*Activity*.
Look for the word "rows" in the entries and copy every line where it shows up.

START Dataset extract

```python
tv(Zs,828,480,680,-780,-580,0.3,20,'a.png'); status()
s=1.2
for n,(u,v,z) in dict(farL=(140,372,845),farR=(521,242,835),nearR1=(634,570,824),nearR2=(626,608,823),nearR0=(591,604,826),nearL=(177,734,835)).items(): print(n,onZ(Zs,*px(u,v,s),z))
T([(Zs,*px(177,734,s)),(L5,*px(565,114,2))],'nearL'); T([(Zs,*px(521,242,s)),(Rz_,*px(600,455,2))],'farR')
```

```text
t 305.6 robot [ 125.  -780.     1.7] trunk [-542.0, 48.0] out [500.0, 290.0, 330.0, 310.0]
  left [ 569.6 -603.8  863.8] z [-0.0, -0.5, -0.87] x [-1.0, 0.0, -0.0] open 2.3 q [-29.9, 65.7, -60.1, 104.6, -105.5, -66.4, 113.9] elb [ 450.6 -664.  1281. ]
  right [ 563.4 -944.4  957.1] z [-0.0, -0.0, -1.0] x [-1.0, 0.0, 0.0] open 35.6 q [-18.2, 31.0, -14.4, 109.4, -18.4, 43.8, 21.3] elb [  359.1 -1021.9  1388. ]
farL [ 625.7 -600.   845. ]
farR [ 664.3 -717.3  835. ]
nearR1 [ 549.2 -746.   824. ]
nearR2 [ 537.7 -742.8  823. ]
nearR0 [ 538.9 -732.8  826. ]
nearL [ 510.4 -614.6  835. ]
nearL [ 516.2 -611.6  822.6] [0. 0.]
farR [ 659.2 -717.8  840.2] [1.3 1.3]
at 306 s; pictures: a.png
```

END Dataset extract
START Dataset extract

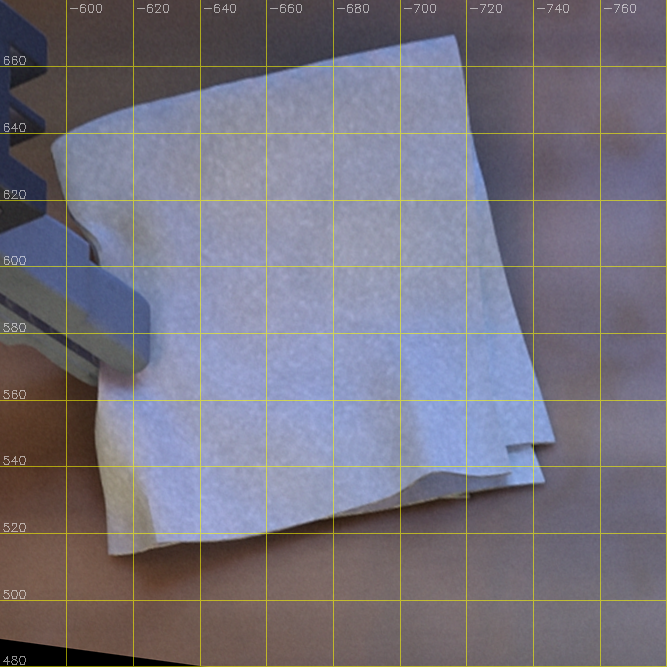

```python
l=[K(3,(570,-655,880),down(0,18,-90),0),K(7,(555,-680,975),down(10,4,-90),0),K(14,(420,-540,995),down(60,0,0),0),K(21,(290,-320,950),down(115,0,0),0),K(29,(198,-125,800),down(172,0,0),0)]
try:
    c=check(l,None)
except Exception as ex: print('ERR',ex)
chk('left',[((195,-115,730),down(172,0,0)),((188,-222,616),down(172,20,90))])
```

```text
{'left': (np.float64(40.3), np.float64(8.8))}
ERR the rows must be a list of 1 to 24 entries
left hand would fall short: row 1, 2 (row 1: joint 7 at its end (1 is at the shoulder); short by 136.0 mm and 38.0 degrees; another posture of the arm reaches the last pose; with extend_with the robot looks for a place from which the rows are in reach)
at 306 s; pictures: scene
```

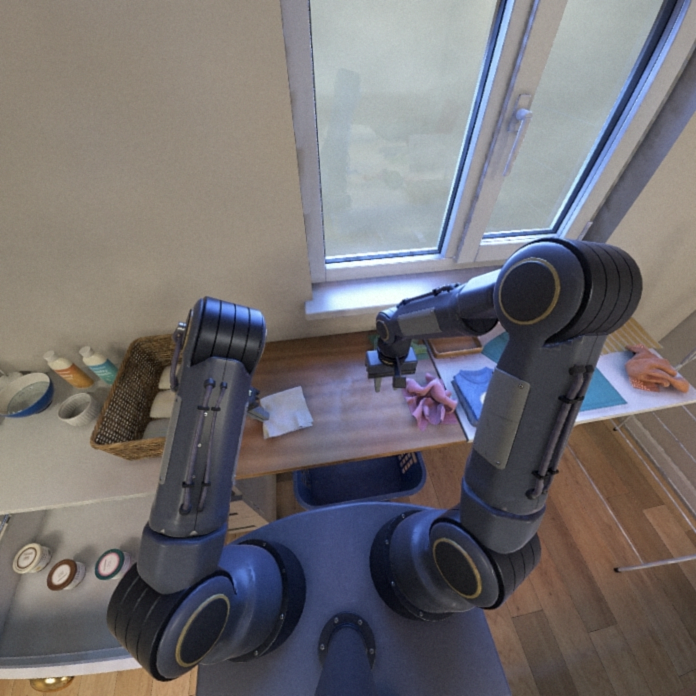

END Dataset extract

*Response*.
ERR the rows must be a list of 1 to 24 entries
left hand would fall short: row 1, 2 (row 1: joint 7 at its end (1 is at the shoulder); short by 136.0 mm and 38.0 degrees; another posture of the arm reaches the last pose; with extend_with the robot looks for a place from which the rows are in reach)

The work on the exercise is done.